投稿日:2020年2月20日(木)
段々と暖かくなる気候。春の訪れを告げるものは花やウグイスの鳴き声だけではありませんね…今年は一段と花粉に鼻をやられています…。新型コロナウイルスの予防の為にもマスクはしっかりつけています、権禰宜の佐藤です。
さて、本日は伊勢神宮崇敬会発行の『みもすそ』93号(令和二年冬)より、特集「伊勢の伝統木工芸」を御紹介致します。
特集【伊勢の伝統木工芸】
豊かな自然と温暖な気候に恵まれた伊勢では、古くから神宮にゆかりある工芸品や民芸品が作られてきました。
とりわけ「木」を素材としたものが多く、宮大工が御造営の払い下げ材を使って始めたとされる伊勢一刀彫、朝熊山で採れる本黄楊を彫る伊勢根付、色鮮やかな伊勢玩具は、江戸時代から今日まで脈々と伝えられてきました。
今号では、伊勢近郊に工房を構える三名の職人をご紹介します。
〈宮大工の余技から生まれた大胆なノミ使いが魅力 伊勢一刀彫 太田結衣さん〉
のどかな里山を望む玉城町の一画。太田結衣さんの工房は、クスノキの芳香に包まれています。
伊勢に伝わる一刀彫は、神宮御造営に従事する宮大工が余技として端材で縁起物を刻んだのが起源と言われています。特徴は一度の刻みがそのまま仕上がり面になるような豪放で直線的な造形。神宮で頒布される「えと守」をはじめ、「神鶏」「代参犬」など神宮にちなむモチーフが好まれてきました。
太田さんが一刀彫の世界へ飛び込んだのは今から10年前。東京の美術大学の彫刻科を卒業後、岸川行輝氏に弟子入りしました。
「彫刻家として食べていける道を模索していた折に、神宮のえと守のことが頭に浮かびました。どこにも求人募集はなかったのですが、郷里の知人から師匠を紹介させて頂き、一年間工房に通わせて頂きました。」
伊勢一刀彫はクスが主材です。神宮えと守の場合は、神宮林から搬出された材を全国各地の職員さんたとがそれぞれの工房で彫ります。丸太を角材にひき、直方体に切ってから刻みの作業に移ります。太田さんは自作の型紙を木に当てて、削る際のガイドを書き写します。カッ、カッ、カッ……勢いのある刃音が工房に響きます。一刀彫は木目や刃痕を生かすのはみそ。大小さまざまなノミや彫刻刀を使って、全体は大胆に、顔や耳などは慎重に彫り勧めていきます。
「仕上げますね」
太田さんは小筆を手にすると、彫り上がったねずみに黒いアクリル絵具で目を入れ、続いて朱と金で彩色しました。神宮えと守は無彩色が基本ですが、縁起物として売られているものは少しお化粧するのだとか。

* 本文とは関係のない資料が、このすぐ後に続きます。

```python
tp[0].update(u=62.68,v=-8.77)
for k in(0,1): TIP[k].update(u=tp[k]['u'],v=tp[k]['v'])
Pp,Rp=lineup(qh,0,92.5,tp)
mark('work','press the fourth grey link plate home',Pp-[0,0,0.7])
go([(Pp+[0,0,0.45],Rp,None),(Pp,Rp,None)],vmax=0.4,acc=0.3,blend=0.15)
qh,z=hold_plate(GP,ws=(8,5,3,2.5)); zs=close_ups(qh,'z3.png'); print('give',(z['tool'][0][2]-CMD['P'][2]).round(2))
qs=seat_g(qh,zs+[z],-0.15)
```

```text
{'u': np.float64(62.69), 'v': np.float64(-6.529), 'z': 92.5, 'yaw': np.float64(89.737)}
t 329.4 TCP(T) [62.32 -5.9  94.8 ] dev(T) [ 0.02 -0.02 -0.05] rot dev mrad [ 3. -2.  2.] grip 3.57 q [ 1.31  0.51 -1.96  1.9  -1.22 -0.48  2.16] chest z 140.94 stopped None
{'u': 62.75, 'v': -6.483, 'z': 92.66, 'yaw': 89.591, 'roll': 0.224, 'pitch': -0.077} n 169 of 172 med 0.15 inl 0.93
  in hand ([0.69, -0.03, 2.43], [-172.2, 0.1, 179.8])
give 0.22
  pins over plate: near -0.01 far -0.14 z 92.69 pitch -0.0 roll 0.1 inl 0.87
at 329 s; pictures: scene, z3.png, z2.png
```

「神宮えと守は毎年、一流の彫刻家がデザインしたものを、各地の職人が年末に向けて彫っていきます。子供が生まれたこともあって、今年は神宮のえと守りは150体、全体では1800体に減らさせて頂きました。」
伊勢一刀彫はより多くの人に知ってもらいと、太田さんはオリジナルの商品も創作し、情報発信に努めています。近年、妹弟子と弟弟子が出来たことを嬉しそうに語ってくれた太田さん。伊勢一刀彫の伝統のたすきは、次世代にきちんと受け継がれていきそうです。